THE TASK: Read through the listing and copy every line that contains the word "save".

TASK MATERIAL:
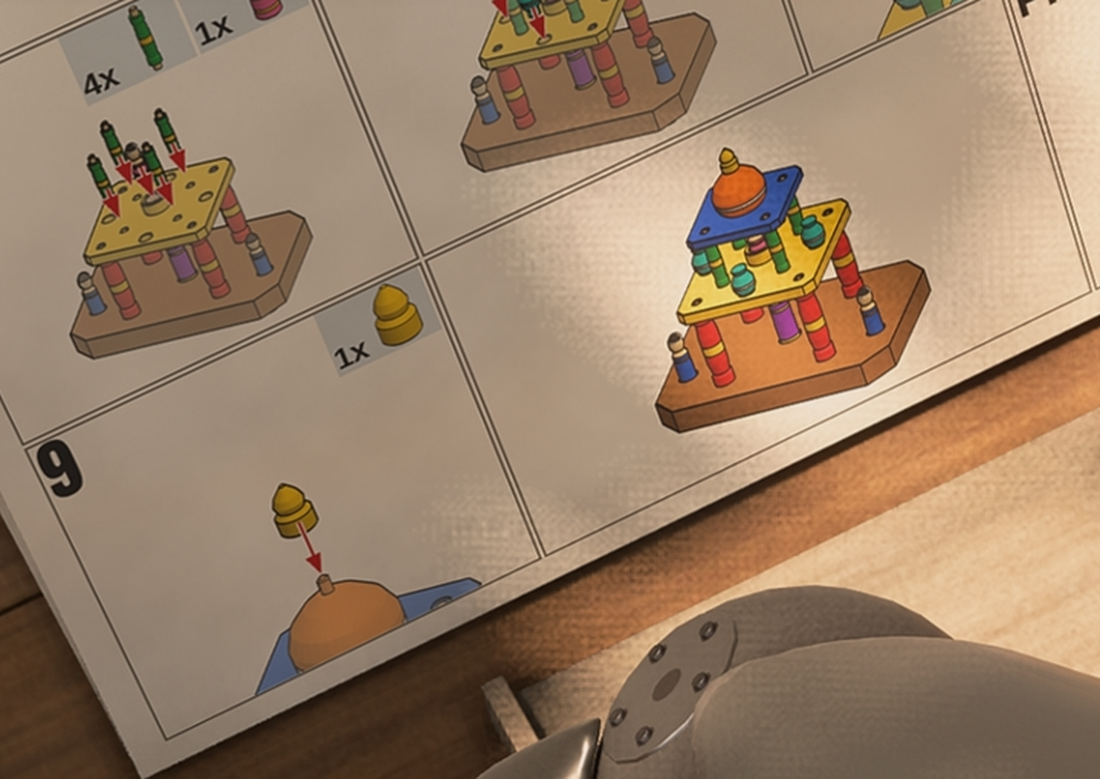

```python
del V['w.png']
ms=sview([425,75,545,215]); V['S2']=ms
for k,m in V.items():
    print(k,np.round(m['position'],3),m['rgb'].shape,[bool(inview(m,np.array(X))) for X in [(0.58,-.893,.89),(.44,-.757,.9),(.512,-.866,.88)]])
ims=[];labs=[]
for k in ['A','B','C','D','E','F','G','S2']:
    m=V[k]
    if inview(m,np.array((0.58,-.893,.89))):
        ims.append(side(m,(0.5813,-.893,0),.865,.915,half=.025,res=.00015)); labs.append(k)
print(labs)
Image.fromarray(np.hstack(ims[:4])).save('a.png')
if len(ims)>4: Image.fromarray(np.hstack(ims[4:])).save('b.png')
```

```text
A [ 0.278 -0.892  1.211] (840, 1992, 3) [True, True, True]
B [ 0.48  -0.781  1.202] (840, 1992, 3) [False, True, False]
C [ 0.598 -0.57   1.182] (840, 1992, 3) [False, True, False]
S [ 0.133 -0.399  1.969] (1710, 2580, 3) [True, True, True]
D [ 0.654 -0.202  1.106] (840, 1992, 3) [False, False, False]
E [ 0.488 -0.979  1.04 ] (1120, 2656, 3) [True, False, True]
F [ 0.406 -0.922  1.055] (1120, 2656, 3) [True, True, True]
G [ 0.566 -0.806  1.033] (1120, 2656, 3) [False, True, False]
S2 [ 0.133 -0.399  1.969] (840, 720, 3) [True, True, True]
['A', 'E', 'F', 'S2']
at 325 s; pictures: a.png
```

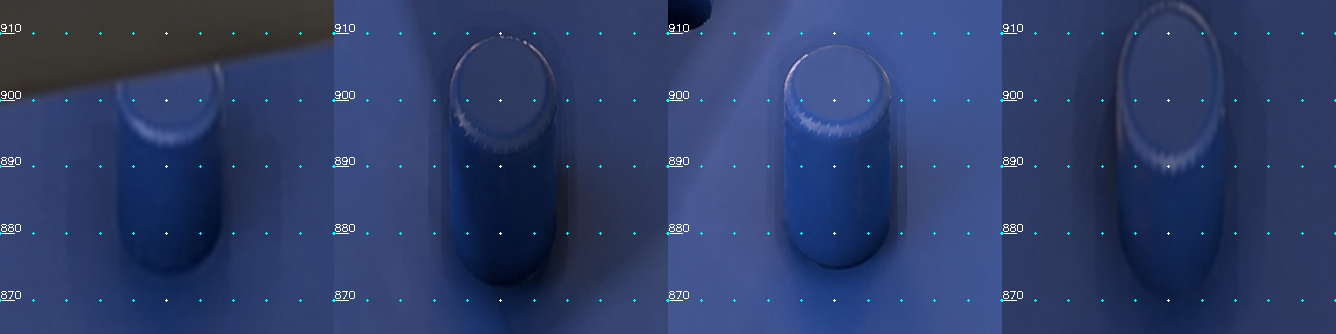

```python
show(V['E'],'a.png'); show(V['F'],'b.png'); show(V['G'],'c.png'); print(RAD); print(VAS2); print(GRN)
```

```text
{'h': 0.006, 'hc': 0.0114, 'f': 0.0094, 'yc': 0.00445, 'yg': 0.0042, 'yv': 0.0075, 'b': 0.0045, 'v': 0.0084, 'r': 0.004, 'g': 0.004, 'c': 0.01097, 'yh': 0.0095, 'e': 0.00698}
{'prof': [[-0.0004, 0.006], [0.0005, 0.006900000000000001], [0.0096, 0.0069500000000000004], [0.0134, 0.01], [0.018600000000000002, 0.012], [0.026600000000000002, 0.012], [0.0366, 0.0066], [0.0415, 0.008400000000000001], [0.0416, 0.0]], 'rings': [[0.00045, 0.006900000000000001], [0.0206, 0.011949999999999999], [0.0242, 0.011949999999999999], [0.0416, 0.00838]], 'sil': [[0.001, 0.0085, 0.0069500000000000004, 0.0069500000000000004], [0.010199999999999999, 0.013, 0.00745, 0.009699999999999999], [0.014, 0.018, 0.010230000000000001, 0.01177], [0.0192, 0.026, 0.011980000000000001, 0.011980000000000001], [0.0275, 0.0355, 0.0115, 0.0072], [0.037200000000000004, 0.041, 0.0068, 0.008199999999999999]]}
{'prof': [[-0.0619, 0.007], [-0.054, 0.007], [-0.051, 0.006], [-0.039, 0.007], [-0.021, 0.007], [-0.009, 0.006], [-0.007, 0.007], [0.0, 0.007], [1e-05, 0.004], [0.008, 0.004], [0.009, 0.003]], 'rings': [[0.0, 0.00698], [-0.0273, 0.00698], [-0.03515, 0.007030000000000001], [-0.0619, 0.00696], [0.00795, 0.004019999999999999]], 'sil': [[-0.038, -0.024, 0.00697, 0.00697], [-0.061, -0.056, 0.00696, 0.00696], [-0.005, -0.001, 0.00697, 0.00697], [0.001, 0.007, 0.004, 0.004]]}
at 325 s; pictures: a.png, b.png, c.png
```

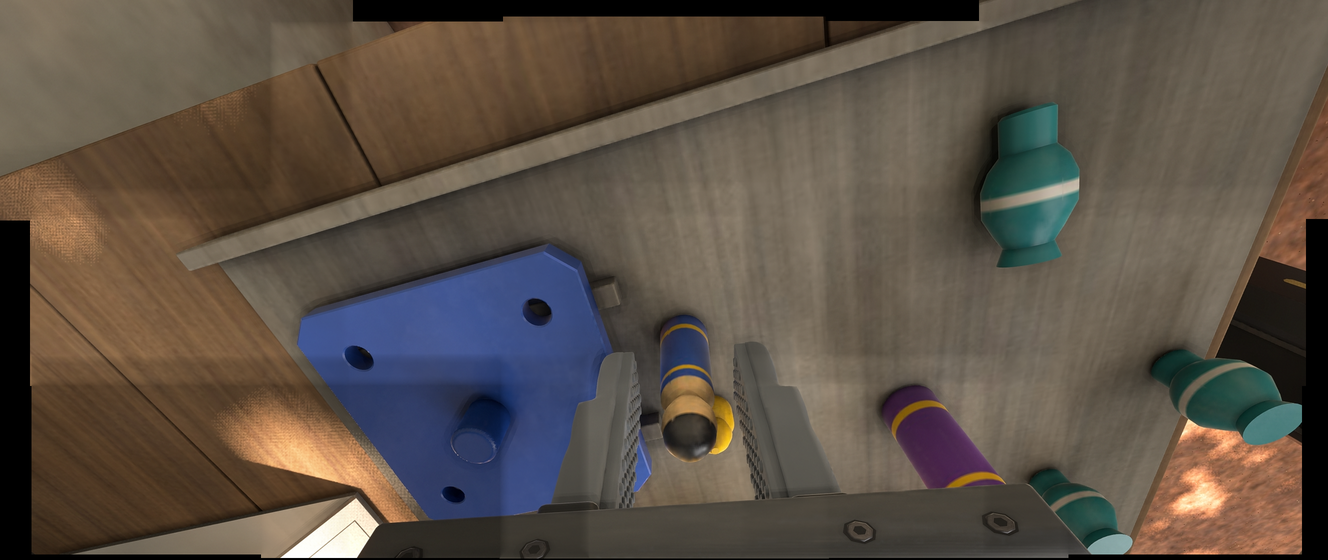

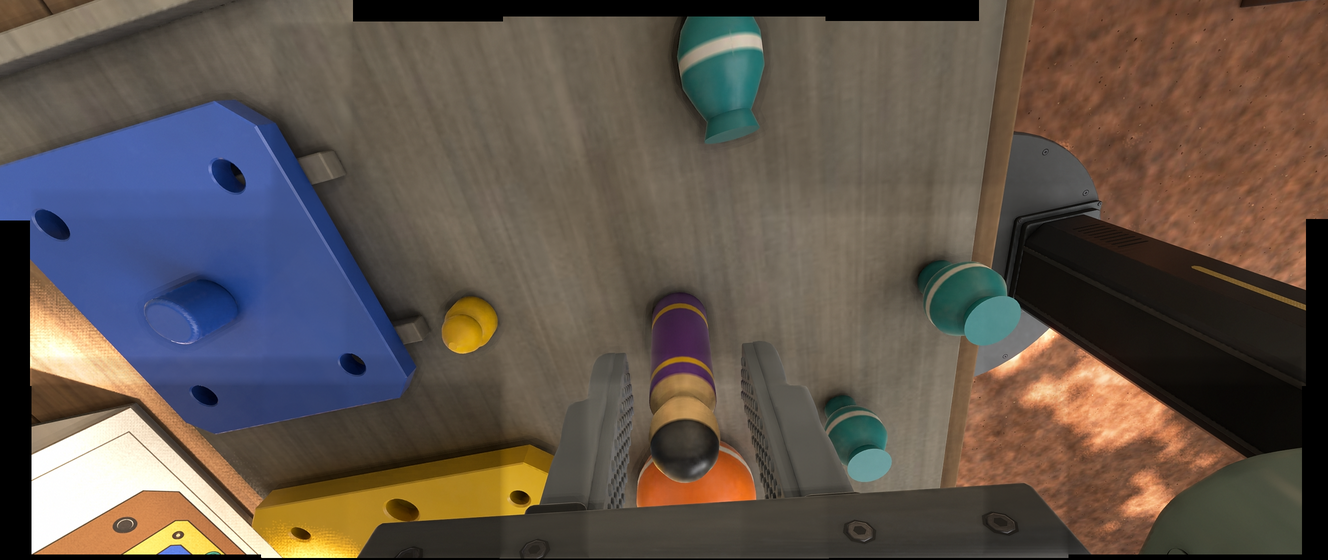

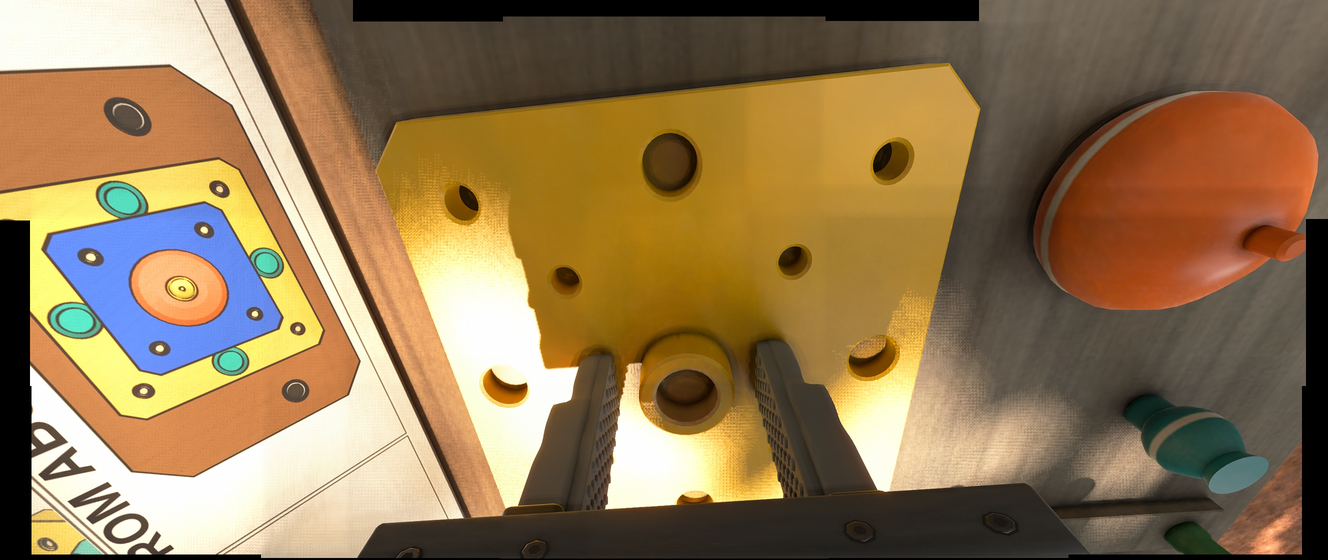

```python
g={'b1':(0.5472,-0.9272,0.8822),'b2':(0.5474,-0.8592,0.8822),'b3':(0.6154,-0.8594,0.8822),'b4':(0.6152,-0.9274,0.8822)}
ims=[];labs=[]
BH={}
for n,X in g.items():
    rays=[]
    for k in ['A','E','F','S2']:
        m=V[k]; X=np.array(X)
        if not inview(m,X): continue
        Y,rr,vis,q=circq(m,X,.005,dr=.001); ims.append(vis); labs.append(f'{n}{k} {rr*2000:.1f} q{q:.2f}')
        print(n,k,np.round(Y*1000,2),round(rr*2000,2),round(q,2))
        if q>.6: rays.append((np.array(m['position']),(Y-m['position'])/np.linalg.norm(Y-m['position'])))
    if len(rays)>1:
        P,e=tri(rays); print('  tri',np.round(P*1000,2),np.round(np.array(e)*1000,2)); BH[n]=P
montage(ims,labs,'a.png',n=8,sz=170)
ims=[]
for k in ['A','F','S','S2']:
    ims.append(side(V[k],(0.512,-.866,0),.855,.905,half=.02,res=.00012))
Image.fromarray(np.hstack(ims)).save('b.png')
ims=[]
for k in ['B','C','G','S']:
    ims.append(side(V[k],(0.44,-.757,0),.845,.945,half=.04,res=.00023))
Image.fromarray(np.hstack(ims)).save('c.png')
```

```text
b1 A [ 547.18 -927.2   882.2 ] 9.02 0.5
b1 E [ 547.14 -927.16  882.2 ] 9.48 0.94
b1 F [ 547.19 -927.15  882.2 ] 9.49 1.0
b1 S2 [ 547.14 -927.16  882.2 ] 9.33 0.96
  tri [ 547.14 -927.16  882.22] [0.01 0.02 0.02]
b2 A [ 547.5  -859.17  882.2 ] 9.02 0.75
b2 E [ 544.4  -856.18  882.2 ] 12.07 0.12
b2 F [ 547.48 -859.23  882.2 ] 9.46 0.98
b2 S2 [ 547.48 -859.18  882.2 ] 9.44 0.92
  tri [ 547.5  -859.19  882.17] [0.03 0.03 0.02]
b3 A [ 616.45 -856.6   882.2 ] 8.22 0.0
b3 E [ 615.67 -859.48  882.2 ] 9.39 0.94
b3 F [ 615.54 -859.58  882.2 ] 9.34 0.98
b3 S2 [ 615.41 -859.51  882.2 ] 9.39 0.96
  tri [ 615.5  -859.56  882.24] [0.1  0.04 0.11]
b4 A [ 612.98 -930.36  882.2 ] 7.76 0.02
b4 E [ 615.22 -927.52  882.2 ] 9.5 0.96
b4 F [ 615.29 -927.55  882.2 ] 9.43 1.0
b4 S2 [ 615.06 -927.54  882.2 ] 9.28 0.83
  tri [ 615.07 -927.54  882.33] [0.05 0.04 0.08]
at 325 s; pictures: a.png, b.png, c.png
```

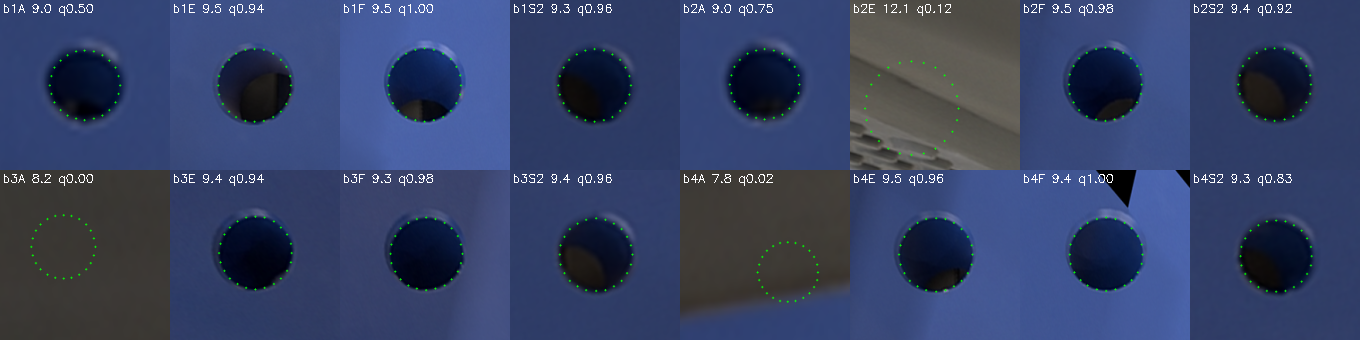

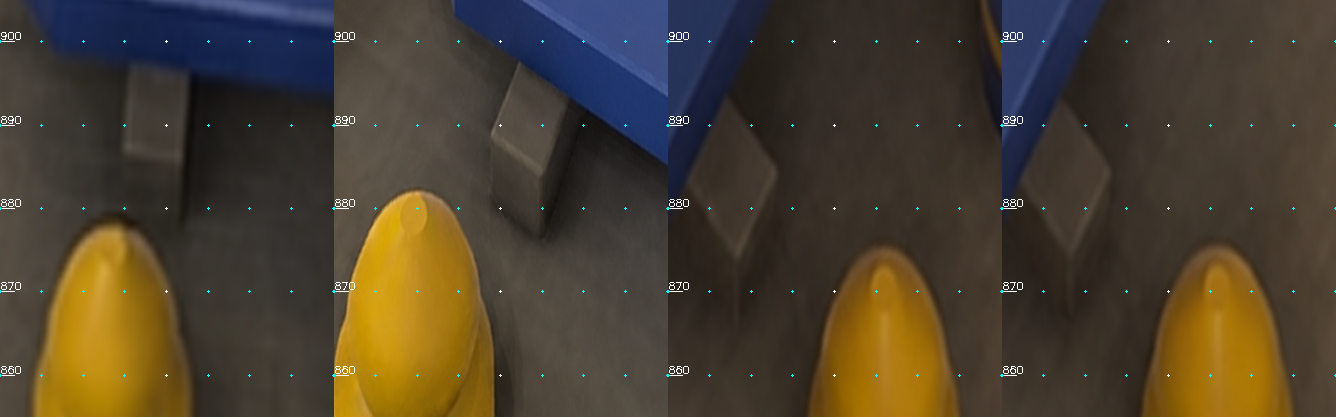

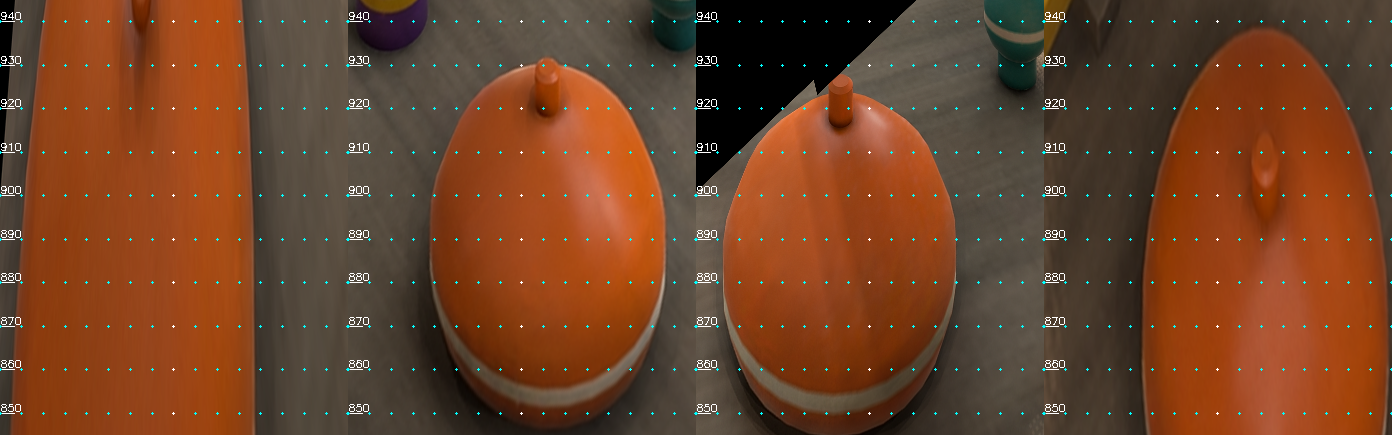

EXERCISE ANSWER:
Image.fromarray(np.hstack(ims[:4])).save('a.png')
if len(ims)>4: Image.fromarray(np.hstack(ims[4:])).save('b.png')
Image.fromarray(np.hstack(ims)).save('b.png')
Image.fromarray(np.hstack(ims)).save('c.png')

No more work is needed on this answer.